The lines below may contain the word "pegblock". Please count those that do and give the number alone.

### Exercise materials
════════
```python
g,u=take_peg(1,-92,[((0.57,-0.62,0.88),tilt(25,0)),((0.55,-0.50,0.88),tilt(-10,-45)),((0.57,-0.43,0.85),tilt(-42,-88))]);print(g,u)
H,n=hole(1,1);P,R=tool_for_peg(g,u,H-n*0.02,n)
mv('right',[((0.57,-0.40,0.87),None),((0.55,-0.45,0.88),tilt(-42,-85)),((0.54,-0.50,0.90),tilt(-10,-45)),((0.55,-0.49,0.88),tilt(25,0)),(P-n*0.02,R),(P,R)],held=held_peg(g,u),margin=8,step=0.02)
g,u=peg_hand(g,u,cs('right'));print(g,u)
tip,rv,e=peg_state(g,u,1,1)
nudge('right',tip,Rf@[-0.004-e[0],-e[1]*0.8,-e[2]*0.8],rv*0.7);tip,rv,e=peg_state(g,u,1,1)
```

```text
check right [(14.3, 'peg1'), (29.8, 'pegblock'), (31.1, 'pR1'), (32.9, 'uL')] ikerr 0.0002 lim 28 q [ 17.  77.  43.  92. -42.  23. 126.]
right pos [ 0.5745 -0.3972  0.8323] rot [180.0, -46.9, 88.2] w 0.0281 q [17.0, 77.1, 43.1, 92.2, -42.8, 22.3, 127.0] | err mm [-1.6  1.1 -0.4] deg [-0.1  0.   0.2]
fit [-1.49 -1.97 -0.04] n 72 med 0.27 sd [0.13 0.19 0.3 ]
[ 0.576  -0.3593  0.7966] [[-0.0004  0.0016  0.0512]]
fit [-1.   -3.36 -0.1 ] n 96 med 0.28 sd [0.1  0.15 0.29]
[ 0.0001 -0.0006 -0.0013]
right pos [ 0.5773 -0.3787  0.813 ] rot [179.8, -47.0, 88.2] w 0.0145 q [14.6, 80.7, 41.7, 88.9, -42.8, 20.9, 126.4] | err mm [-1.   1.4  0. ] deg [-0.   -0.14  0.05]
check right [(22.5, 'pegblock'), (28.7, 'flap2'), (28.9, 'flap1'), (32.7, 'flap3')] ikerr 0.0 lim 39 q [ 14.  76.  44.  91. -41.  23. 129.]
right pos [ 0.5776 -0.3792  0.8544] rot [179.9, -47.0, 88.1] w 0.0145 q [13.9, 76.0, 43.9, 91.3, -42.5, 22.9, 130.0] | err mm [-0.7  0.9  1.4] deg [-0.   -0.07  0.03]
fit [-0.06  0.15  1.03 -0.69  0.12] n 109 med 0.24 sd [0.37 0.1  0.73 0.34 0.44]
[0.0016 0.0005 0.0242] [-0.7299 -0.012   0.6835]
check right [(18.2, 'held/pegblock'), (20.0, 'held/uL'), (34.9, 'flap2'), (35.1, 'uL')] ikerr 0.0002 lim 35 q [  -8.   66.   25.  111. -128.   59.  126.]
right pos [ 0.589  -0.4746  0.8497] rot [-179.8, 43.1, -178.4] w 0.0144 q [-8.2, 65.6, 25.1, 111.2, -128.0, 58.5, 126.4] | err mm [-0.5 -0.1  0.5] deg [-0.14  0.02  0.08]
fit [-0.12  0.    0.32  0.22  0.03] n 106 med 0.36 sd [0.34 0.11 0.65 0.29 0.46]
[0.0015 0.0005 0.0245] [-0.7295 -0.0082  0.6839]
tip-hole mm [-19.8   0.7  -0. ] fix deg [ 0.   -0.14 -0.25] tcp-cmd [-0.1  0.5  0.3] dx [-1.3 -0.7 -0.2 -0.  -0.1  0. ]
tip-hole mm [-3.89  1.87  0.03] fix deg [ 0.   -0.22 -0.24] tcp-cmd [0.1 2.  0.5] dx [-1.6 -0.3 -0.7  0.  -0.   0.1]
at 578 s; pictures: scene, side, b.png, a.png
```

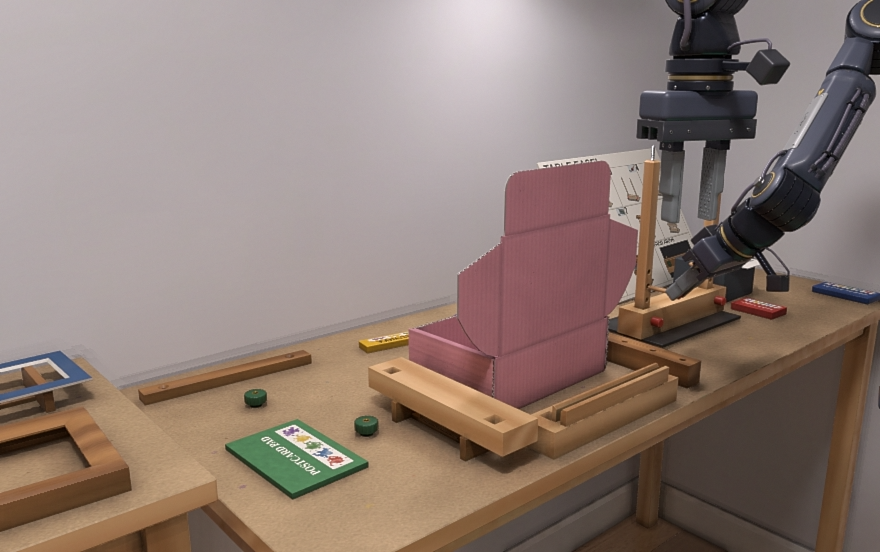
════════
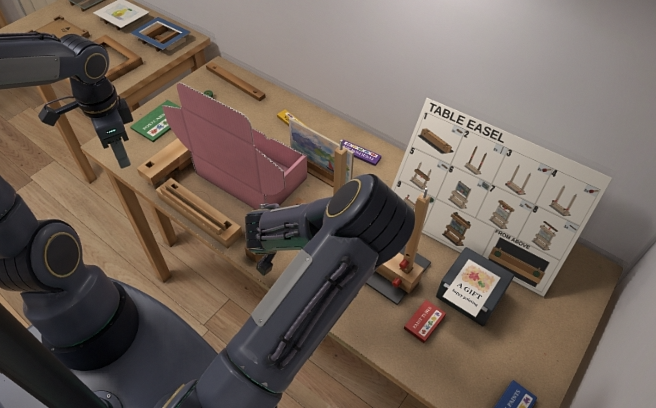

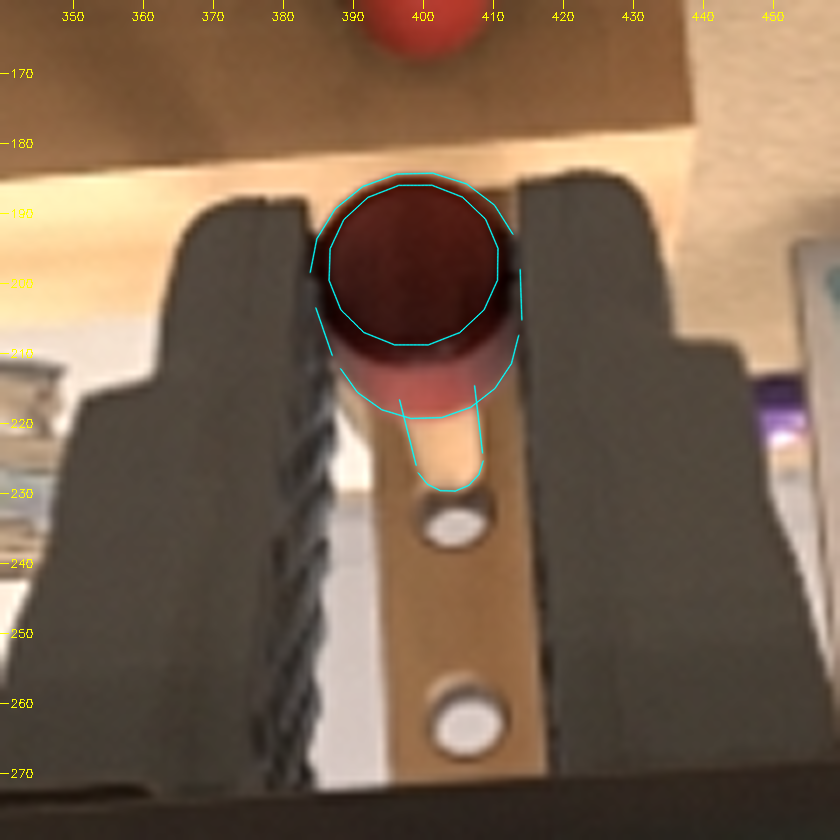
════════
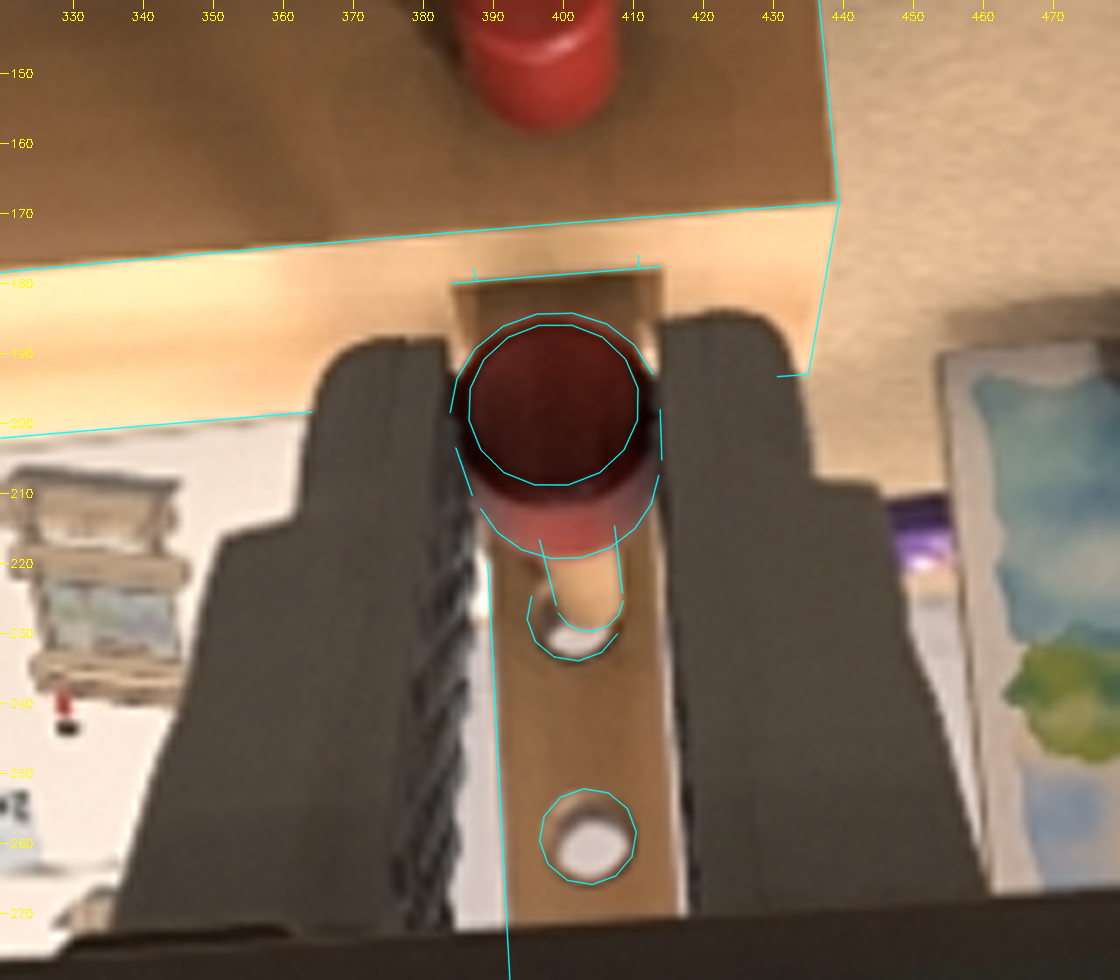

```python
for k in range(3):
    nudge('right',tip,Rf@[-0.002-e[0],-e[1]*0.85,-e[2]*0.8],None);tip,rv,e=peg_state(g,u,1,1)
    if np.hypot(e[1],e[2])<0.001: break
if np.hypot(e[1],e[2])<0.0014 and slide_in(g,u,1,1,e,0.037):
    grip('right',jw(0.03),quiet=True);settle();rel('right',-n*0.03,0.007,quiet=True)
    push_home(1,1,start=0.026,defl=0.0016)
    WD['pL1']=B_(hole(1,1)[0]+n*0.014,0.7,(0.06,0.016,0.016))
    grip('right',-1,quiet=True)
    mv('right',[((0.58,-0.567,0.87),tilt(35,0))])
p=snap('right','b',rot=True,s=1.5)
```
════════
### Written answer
3